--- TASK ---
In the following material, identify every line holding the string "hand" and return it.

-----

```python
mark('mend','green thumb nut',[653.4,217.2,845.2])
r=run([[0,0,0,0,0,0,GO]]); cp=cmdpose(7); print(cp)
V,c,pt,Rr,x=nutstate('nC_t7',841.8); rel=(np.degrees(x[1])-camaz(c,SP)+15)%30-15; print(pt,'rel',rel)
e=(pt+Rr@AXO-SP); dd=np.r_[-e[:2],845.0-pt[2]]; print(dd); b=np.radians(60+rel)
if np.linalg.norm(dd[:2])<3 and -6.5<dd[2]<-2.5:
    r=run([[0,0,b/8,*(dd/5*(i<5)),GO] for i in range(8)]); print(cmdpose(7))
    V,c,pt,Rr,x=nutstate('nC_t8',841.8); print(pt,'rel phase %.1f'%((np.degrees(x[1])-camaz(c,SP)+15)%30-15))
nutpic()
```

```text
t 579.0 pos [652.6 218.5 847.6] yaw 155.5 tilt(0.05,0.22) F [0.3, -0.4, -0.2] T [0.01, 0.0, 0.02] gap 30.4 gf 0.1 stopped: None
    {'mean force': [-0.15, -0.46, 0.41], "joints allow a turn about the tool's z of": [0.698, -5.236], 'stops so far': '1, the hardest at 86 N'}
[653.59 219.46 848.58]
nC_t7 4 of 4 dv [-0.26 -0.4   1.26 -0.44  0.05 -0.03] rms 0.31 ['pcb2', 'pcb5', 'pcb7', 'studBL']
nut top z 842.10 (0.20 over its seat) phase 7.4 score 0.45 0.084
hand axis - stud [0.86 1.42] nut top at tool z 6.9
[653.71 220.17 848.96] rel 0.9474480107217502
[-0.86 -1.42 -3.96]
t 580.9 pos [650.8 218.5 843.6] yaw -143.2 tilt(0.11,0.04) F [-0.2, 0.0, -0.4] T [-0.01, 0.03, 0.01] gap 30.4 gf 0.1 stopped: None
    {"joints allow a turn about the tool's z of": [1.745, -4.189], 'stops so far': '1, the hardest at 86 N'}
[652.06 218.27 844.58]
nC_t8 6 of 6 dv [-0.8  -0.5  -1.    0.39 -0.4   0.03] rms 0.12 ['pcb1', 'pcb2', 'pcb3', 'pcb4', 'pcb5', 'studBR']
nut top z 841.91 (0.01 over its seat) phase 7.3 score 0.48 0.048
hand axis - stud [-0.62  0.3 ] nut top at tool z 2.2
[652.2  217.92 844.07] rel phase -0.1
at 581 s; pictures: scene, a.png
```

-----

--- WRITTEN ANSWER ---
hand axis - stud [0.86 1.42] nut top at tool z 6.9
hand axis - stud [-0.62  0.3 ] nut top at tool z 2.2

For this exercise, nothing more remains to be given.